Today I want to talk about trade and the global economic crisis. When CEPR and BERR scheduled this meeting, it was to be a launch for the Ebook on trade edited by Simon Evenett and myself. But as Ken Warwick said the world has changed. This is a crisis where the impossible happens every month and the improbable twice a week. Since this book was produced, several improbable things have happened and maybe one impossible thing.
In my comments, I'm going to do three things. I'm going to talk a little bit about the e-book. Then I'm going to make an attempt at raising your anxiety levels about the importance of trade in this crisis. Then I want to talk about "Plan B", which is what we should do about it. When I say "we" I mean the UK Government as the Chair of the G20 and my goal is to convince you that the G20 agenda should be directed more towards doing something on trade than was the G20's 15 November 2008 summit. I think there's a great urgency for the G20 to be seen as doing something on trade. They need to do something, because the G20 is all about confidence. And the only concrete thing they committed to with a date was Doha modalities, and they missed it, but without too much difficulty, they can get something else to prove that the G20 is not just a vacuous photo opportunity.
The book, entitled "What world leaders should do to halt the spread of protectionism" was edited by myself and Simon Evenett, who unfortunately couldn't be here today.
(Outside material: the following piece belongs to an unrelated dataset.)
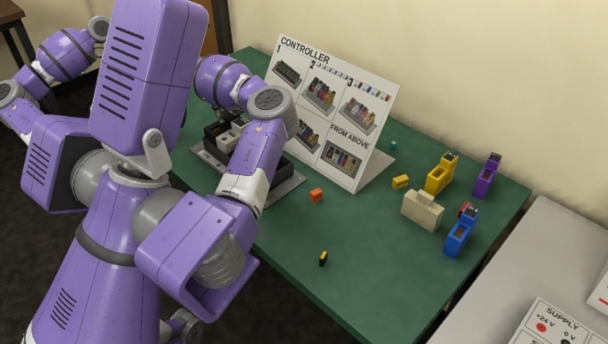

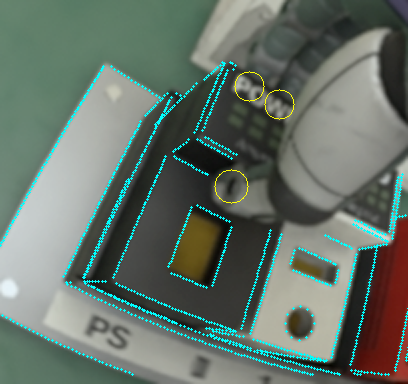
We started this project on the 24th of November, when we invited 17 scholars from around the G20 to submit thousand word essays on the question which is the title of the book. They wrote those for the deadline of December 1st, and we had the thing posted midday on December 4th, after editing it. This sounds like a quick turn around but it was actually three times slower than the first Ebook, so it was much easier.
Simon and I started thinking about an e-book on protectionism about the same time Barry Eichengreen and I did the G20 e-book in mid-November. Although Simon and I were both convinced that there was something huge happening very quickly on trade, we weren't convinced that the world was ready to hear about it. When this book first came out on the 4th of December, many people thought that it was over the top, that the idea of spreading protectionism was exaggerated. As we heard from the two introductory speakers, and you read the newspaper every day, trade volumes are collapsing. Monthly trade data show it collapsing at an alarming rate. Japanese and Chinese exports have fallen. Trade barriers are rising. There's quite a number of cased documented now. I don't have time to go through the data, but I would be very happy to show you some data I have if it comes up in the discussion. I think this is happening with an alarming speed, and that is what is a little bit worrying about it.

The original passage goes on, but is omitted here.